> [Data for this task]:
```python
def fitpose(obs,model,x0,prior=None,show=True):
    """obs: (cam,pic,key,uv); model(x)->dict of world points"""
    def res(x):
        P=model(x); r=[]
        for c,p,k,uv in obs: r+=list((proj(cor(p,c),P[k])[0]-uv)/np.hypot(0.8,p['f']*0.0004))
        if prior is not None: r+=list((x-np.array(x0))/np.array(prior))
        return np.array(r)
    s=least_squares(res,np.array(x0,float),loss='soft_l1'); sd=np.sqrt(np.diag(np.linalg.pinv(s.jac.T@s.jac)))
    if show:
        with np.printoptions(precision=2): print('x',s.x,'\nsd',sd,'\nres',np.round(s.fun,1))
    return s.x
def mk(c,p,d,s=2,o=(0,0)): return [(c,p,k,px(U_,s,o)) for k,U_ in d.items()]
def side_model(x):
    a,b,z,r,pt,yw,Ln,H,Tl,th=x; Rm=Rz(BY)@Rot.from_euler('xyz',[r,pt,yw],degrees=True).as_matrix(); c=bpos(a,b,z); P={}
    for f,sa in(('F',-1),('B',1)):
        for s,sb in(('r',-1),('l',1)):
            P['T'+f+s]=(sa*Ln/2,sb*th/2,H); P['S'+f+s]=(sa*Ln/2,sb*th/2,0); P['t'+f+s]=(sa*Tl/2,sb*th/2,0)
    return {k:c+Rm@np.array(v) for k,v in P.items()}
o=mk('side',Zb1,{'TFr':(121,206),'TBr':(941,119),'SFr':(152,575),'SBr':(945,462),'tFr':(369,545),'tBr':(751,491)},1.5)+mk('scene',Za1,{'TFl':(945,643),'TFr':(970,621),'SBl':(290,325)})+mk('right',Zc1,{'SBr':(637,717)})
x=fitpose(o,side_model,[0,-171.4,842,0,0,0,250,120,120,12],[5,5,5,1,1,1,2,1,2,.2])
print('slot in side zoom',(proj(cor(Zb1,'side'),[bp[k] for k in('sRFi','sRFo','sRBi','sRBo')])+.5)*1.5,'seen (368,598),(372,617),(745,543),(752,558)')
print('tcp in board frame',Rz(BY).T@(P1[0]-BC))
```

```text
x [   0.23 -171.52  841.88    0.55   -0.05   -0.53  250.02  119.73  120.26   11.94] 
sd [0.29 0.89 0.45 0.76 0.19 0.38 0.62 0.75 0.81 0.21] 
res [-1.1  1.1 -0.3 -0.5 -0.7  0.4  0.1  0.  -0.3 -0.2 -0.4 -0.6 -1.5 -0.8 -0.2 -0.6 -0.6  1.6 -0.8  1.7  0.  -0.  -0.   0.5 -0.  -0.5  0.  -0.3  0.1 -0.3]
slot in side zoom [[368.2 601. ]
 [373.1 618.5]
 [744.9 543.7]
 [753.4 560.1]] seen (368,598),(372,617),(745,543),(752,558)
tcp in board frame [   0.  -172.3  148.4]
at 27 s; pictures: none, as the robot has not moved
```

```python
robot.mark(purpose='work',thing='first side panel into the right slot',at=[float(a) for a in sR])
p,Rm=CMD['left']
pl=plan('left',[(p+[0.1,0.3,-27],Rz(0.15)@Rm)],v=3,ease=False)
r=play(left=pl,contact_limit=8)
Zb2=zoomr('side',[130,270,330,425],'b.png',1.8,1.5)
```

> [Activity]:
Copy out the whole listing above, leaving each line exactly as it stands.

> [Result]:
```python
def fitpose(obs,model,x0,prior=None,show=True):
    """obs: (cam,pic,key,uv); model(x)->dict of world points"""
    def res(x):
        P=model(x); r=[]
        for c,p,k,uv in obs: r+=list((proj(cor(p,c),P[k])[0]-uv)/np.hypot(0.8,p['f']*0.0004))
        if prior is not None: r+=list((x-np.array(x0))/np.array(prior))
        return np.array(r)
    s=least_squares(res,np.array(x0,float),loss='soft_l1'); sd=np.sqrt(np.diag(np.linalg.pinv(s.jac.T@s.jac)))
    if show:
        with np.printoptions(precision=2): print('x',s.x,'\nsd',sd,'\nres',np.round(s.fun,1))
    return s.x
def mk(c,p,d,s=2,o=(0,0)): return [(c,p,k,px(U_,s,o)) for k,U_ in d.items()]
def side_model(x):
    a,b,z,r,pt,yw,Ln,H,Tl,th=x; Rm=Rz(BY)@Rot.from_euler('xyz',[r,pt,yw],degrees=True).as_matrix(); c=bpos(a,b,z); P={}
    for f,sa in(('F',-1),('B',1)):
        for s,sb in(('r',-1),('l',1)):
            P['T'+f+s]=(sa*Ln/2,sb*th/2,H); P['S'+f+s]=(sa*Ln/2,sb*th/2,0); P['t'+f+s]=(sa*Tl/2,sb*th/2,0)
    return {k:c+Rm@np.array(v) for k,v in P.items()}
o=mk('side',Zb1,{'TFr':(121,206),'TBr':(941,119),'SFr':(152,575),'SBr':(945,462),'tFr':(369,545),'tBr':(751,491)},1.5)+mk('scene',Za1,{'TFl':(945,643),'TFr':(970,621),'SBl':(290,325)})+mk('right',Zc1,{'SBr':(637,717)})
x=fitpose(o,side_model,[0,-171.4,842,0,0,0,250,120,120,12],[5,5,5,1,1,1,2,1,2,.2])
print('slot in side zoom',(proj(cor(Zb1,'side'),[bp[k] for k in('sRFi','sRFo','sRBi','sRBo')])+.5)*1.5,'seen (368,598),(372,617),(745,543),(752,558)')
print('tcp in board frame',Rz(BY).T@(P1[0]-BC))
```

```text
x [   0.23 -171.52  841.88    0.55   -0.05   -0.53  250.02  119.73  120.26   11.94] 
sd [0.29 0.89 0.45 0.76 0.19 0.38 0.62 0.75 0.81 0.21] 
res [-1.1  1.1 -0.3 -0.5 -0.7  0.4  0.1  0.  -0.3 -0.2 -0.4 -0.6 -1.5 -0.8 -0.2 -0.6 -0.6  1.6 -0.8  1.7  0.  -0.  -0.   0.5 -0.  -0.5  0.  -0.3  0.1 -0.3]
slot in side zoom [[368.2 601. ]
 [373.1 618.5]
 [744.9 543.7]
 [753.4 560.1]] seen (368,598),(372,617),(745,543),(752,558)
tcp in board frame [   0.  -172.3  148.4]
at 27 s; pictures: none, as the robot has not moved
```

```python
robot.mark(purpose='work',thing='first side panel into the right slot',at=[float(a) for a in sR])
p,Rm=CMD['left']
pl=plan('left',[(p+[0.1,0.3,-27],Rz(0.15)@Rm)],v=3,ease=False)
r=play(left=pl,contact_limit=8)
Zb2=zoomr('side',[130,270,330,425],'b.png',1.8,1.5)
```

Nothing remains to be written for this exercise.